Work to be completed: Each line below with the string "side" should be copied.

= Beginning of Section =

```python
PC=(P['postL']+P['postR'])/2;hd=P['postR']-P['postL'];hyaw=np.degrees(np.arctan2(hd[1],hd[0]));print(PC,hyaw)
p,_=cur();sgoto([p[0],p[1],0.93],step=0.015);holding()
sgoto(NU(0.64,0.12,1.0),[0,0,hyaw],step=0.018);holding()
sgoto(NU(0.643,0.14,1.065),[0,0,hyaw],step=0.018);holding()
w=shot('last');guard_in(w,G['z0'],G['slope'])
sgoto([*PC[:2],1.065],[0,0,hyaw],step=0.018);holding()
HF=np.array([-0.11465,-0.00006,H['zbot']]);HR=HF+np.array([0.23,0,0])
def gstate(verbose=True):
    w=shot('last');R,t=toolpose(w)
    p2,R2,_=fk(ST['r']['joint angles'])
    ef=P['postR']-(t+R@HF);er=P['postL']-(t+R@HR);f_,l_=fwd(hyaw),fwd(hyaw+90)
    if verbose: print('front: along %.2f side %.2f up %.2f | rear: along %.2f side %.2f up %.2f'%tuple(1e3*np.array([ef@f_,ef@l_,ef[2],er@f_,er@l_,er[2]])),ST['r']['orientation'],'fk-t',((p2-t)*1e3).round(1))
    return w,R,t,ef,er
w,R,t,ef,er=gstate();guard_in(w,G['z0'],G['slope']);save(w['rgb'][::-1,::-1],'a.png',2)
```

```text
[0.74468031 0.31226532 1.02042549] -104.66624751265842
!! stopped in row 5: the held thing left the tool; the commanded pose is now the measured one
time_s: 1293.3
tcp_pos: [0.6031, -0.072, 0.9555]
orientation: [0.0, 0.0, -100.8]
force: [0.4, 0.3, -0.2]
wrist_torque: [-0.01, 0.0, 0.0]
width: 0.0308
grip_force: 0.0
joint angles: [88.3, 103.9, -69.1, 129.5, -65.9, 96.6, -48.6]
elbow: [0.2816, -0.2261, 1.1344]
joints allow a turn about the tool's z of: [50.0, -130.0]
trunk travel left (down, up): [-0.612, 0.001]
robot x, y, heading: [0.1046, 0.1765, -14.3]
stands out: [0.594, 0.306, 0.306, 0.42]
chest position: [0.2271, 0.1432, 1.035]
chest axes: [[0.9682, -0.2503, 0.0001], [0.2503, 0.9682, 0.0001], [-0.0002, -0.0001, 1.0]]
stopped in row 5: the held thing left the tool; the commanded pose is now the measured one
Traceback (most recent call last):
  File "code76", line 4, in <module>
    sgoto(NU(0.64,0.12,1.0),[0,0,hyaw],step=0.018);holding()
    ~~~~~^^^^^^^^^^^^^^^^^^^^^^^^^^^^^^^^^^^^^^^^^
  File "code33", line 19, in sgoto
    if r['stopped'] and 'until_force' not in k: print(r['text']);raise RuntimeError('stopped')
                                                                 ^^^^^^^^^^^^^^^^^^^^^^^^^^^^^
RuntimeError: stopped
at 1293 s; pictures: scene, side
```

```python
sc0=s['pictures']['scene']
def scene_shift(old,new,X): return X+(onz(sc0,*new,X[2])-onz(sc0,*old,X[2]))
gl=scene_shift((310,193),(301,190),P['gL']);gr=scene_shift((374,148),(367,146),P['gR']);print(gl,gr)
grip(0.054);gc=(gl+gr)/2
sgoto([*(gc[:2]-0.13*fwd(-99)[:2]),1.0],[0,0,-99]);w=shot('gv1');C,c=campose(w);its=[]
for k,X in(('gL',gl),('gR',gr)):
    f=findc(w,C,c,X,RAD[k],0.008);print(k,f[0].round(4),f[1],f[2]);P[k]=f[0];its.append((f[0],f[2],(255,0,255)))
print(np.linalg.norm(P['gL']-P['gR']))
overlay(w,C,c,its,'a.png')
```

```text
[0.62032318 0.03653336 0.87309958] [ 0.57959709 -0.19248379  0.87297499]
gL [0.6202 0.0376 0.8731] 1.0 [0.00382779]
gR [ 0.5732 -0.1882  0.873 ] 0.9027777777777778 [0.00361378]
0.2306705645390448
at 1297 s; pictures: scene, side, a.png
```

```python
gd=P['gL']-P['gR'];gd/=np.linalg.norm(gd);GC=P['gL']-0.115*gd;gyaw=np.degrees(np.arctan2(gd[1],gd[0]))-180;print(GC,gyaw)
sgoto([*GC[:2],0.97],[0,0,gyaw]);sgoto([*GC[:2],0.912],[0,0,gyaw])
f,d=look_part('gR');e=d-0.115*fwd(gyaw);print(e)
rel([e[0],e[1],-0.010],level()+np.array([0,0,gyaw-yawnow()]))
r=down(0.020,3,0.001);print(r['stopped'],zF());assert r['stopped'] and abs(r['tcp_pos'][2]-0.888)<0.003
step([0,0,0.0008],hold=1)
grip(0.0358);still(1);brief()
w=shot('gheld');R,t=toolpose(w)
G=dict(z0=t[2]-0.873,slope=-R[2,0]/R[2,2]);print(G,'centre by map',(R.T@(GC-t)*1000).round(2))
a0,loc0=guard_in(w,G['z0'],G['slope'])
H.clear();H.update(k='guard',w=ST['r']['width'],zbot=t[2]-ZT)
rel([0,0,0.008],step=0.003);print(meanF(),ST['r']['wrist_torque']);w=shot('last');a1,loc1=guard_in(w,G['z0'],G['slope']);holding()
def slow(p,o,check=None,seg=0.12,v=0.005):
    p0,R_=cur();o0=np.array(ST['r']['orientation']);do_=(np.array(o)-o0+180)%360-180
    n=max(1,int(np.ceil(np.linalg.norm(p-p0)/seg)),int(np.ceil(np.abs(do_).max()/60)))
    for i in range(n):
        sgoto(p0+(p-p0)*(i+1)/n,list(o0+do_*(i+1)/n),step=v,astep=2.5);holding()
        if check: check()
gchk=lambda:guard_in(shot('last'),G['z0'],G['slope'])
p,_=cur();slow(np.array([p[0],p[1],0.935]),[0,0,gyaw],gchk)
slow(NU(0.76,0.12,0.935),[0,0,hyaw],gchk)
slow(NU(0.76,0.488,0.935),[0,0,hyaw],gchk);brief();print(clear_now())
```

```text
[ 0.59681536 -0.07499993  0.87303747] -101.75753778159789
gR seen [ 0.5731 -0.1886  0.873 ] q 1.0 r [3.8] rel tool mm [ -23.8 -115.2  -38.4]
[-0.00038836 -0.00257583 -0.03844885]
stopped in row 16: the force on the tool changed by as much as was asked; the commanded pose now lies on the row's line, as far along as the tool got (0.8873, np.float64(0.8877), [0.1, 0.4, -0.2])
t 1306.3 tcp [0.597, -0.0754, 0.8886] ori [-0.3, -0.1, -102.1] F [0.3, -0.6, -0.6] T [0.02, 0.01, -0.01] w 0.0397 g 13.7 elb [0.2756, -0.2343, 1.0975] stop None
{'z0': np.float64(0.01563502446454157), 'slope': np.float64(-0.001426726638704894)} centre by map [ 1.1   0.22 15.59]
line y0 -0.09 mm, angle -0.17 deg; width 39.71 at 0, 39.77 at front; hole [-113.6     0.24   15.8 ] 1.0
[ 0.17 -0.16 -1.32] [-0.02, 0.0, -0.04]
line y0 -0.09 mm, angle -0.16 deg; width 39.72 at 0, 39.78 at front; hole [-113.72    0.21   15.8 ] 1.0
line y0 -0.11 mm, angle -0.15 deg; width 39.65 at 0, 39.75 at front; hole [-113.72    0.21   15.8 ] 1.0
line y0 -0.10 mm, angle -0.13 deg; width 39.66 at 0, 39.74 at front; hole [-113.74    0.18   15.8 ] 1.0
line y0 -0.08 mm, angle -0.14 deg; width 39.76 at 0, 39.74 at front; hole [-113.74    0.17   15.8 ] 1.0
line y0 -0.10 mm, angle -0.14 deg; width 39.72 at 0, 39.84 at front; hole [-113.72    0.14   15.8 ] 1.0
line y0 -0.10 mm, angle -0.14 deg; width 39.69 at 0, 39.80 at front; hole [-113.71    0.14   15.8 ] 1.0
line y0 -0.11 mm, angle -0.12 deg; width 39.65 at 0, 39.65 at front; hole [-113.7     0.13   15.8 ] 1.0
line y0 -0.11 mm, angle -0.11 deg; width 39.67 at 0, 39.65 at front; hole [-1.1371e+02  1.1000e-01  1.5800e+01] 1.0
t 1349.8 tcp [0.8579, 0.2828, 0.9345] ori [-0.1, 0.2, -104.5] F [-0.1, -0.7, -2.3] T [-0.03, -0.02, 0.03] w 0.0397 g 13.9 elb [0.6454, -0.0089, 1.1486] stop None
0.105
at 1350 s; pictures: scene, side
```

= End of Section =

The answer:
    if verbose: print('front: along %.2f side %.2f up %.2f | rear: along %.2f side %.2f up %.2f'%tuple(1e3*np.array([ef@f_,ef@l_,ef[2],er@f_,er@l_,er[2]])),ST['r']['orientation'],'fk-t',((p2-t)*1e3).round(1))
at 1293 s; pictures: scene, side
at 1297 s; pictures: scene, side, a.png
at 1350 s; pictures: scene, side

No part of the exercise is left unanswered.